Thomas is so cut off on the Court, even from his fellow-conservatives. He doesn’t respect the Court’s precedents. He is so convinced of the wisdom of his approach to the law that he rejects practically the whole canon of constitutional law. It’s an act of startling self-confidence, but a deeply isolating one as well. Even his ideological allies, who mostly come out the same way on cases, recognize that they must dwell within the world that their colleagues and predecessors created. Thomas, in contrast, has his own constitutional law, which he alone honors and applies.

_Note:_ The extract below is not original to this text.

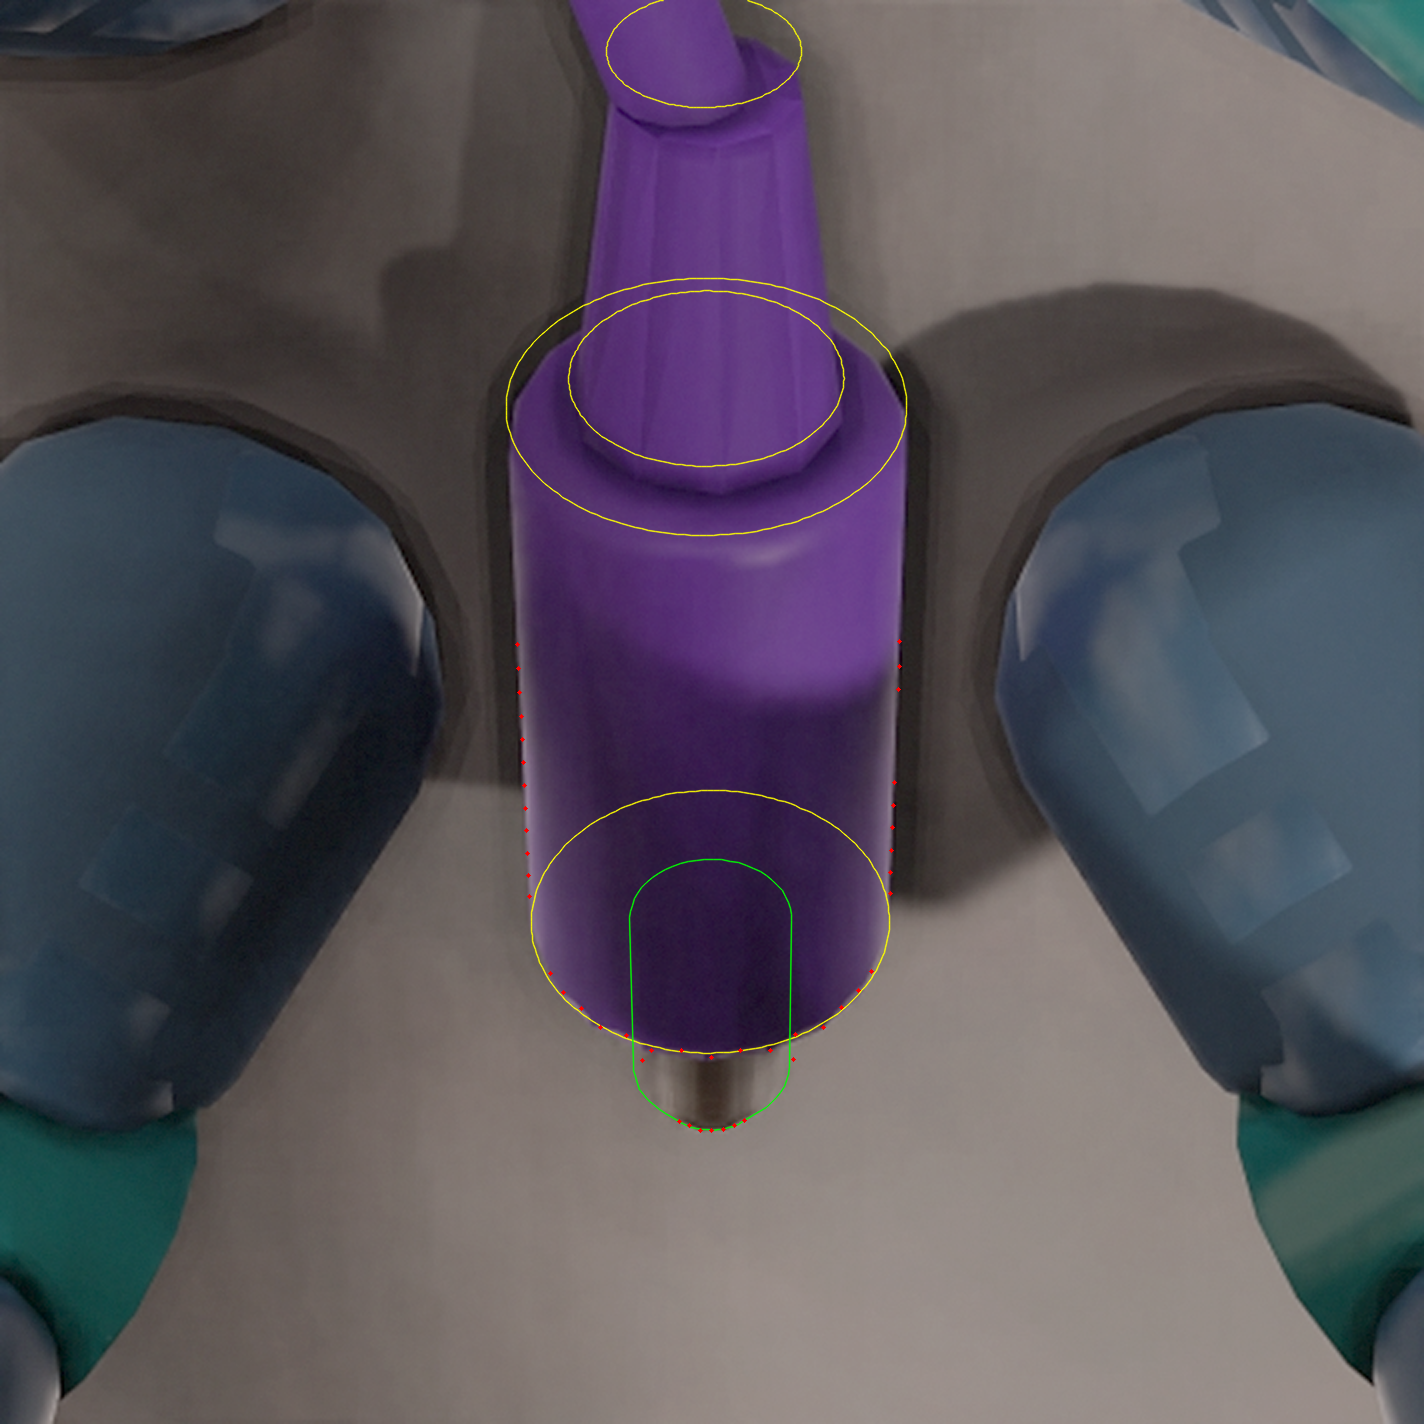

Thomas just turned sixty-eight years old, and reports of his impending retirement briefly surfaced before his wife shot them down as “bogus.” Indeed, it is difficult to imagine that Thomas would allow any Democrat to choose his successor. Shortly after Scalia died, Thomas asked his first question in oral argument in more than a decade, but it’s highly unlikely that he will take on Scalia’s role as the pugnacious conservative in the Court’s public sessions. Rather, Thomas will continue his own way, increasingly alone, as the Court, for the first time in two generations, moves to the left. As for Thomas’s place on the Court, it’s difficult to improve on Scalia’s analysis, which I heard him give at a synagogue a decade ago. Scalia was asked about how his judicial philosophy differed from Thomas’s. “I’m an originalist,” Scalia said, “but I’m not a nut.”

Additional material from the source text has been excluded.